Outro aspecto central do projeto é a diversidade institucional apresentada às convidadas estrangeiras. Em vez de concentrar as visitas apenas em instituições consolidadas, o Istmo inclui também espaços periféricos, autogeridos e independentes, oferecendo um panorama mais complexo do ecossistema artístico gaúcho. “O projeto não quer mostrar uma versão filtrada da cena cultural do estado, mas sua multiplicidade real”, resume Laura.

Ao reunir agentes culturais de diferentes países, o Istmo também pretende deslocar imagens cristalizadas sobre o Rio Grande do Sul. Frequentemente percebida de fora como homogênea ou excessivamente vinculada a uma identidade regional rígida, a produção contemporânea gaúcha revela, segundo Laura, justamente o oposto: uma cena marcada pela pluralidade, pela experimentação e por trajetórias autorais independentes. A curadora equatoriana Syl Quezada argumenta que “Participar do projeto de Laura e Munir foi uma experiência enriquecedora para pensar a arte a partir de diferentes latitudes, olhares e sensibilidades, construindo formas de nos integrarmos, nos conhecermos e colaborarmos mutuamente para a circulação e o intercâmbio entre artistas, curadores e gestores culturais”.
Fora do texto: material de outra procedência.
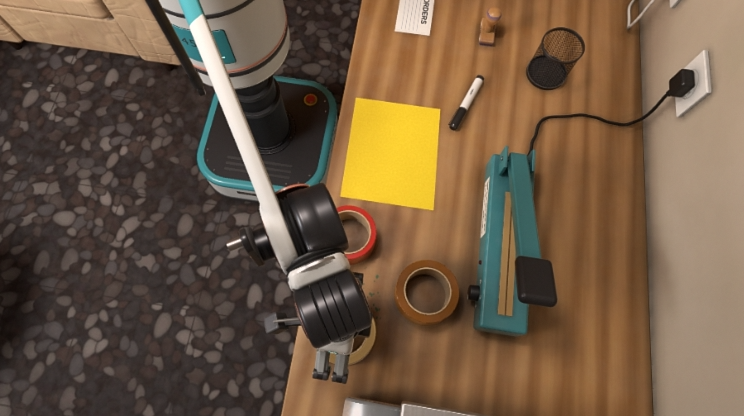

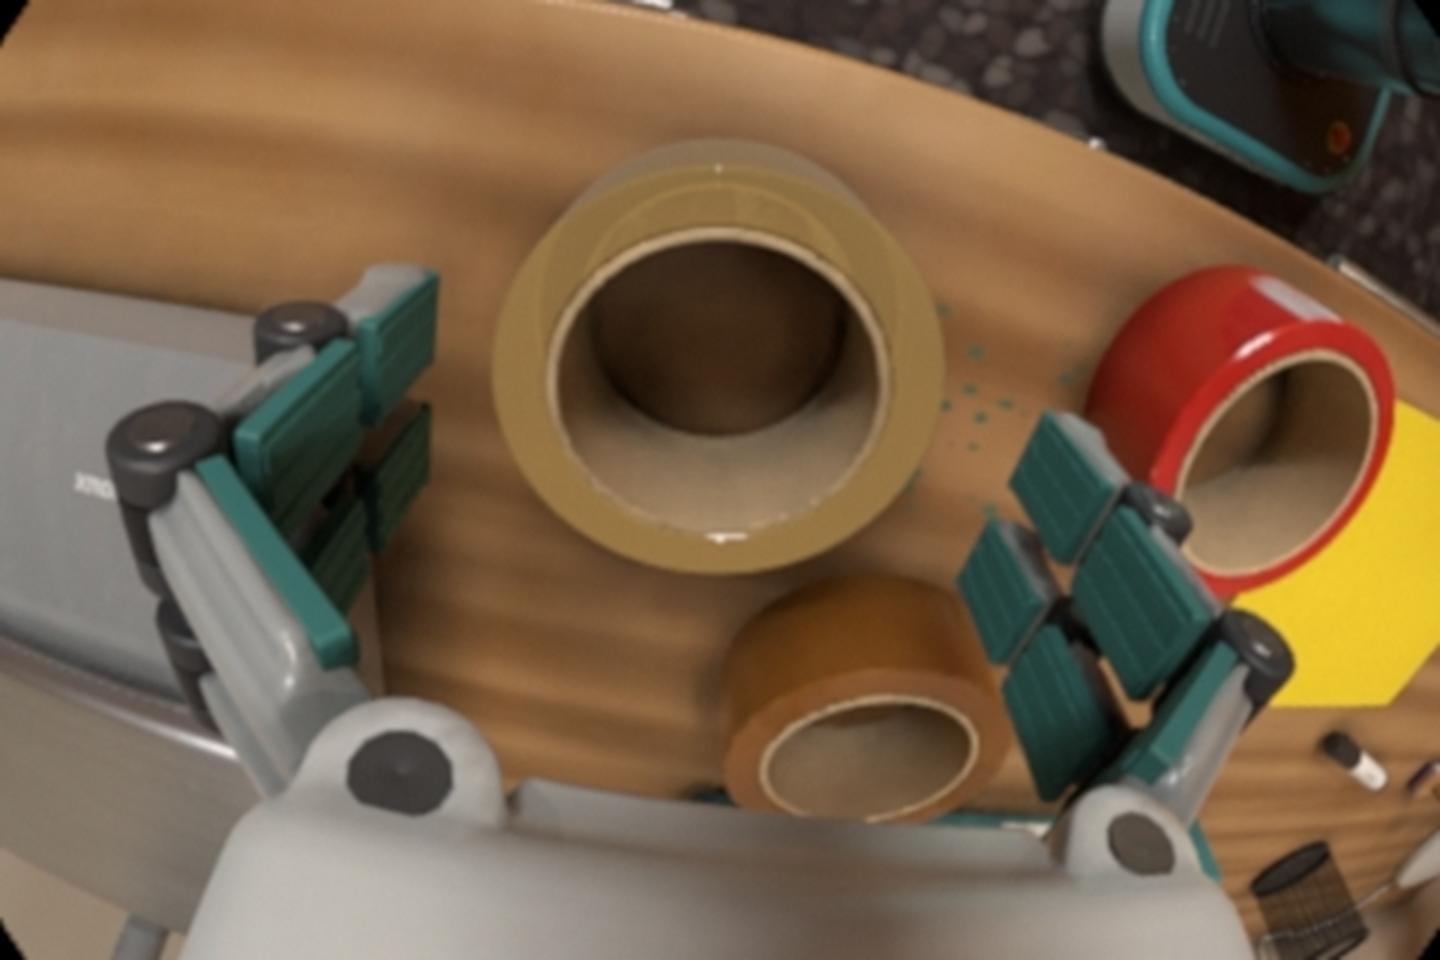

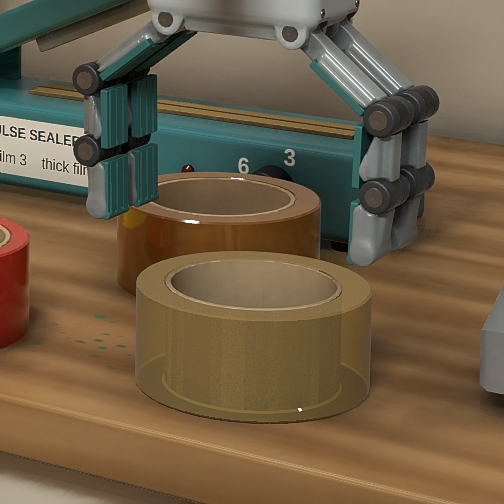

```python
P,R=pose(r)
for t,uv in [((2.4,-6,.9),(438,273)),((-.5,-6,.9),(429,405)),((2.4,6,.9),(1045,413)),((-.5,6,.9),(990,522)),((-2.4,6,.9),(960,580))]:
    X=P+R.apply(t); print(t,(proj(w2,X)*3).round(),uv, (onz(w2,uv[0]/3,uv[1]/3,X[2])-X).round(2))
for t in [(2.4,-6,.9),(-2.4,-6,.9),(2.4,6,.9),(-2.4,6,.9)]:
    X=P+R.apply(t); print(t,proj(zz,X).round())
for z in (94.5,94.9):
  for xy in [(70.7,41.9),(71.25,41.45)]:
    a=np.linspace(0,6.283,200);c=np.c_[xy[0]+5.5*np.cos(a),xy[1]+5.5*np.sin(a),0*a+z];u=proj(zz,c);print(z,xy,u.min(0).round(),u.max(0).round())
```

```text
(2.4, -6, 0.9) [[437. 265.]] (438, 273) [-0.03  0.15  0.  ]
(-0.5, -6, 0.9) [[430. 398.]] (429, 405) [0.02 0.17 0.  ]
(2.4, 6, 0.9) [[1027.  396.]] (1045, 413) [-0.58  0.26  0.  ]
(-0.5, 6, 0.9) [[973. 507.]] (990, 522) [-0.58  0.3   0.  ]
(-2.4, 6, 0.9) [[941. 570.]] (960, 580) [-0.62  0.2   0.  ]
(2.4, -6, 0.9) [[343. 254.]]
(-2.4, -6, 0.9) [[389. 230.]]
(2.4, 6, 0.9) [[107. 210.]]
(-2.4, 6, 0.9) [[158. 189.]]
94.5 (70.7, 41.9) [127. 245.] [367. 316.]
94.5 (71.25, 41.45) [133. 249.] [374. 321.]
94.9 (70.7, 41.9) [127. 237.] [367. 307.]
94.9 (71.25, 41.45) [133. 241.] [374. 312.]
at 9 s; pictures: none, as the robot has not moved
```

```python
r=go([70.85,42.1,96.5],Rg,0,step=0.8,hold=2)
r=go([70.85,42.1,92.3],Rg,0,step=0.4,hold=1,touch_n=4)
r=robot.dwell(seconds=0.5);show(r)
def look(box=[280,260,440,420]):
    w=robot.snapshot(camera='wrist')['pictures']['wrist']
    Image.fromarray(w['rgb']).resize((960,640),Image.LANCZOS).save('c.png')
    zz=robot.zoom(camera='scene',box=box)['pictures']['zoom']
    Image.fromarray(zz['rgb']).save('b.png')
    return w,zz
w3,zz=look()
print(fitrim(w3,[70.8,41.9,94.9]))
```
E, de fato, o que mais nos interessa é essa multiplicidade. O projeto ajuda a construir um novo imaginário sobre o estado, não como identidade única, mas como um coro polifônico. Como afirma a curadora Colombiana Carolina Cerón:

“Porto Alegre foi um resgate. Percorrer sua cena artística me devolveu a estranheza diante da criação, essa capacidade de assombro que o ofício docente às vezes vai ofuscando. Os artistas que conheci não são apenas referências bibliográficas: são sementes. Entram nas minhas aulas com nome próprio, com processo, com contexto vivo, e, a partir daí, propagam algo, o contato, que nenhum livro de história da arte latino-americana pode substituir”.

As transformações esperadas não se limitam ao campo simbólico. A expectativa é que o projeto gere impactos concretos na circulação profissional dos artistas e no fortalecimento institucional do setor cultural gaúcho. Entre os possíveis desdobramentos estão convites para exposições internacionais, residências artísticas, intercâmbios pedagógicos, cooperações institucionais e redes permanentes de pesquisa e circulação.

Para Laura Cattani, o mais importante talvez seja justamente inaugurar uma nova percepção de pertencimento continental. “A alteridade é fundamental. É no encontro com o outro que compreendemos melhor quem somos e quem ainda podemos ser”, conclui.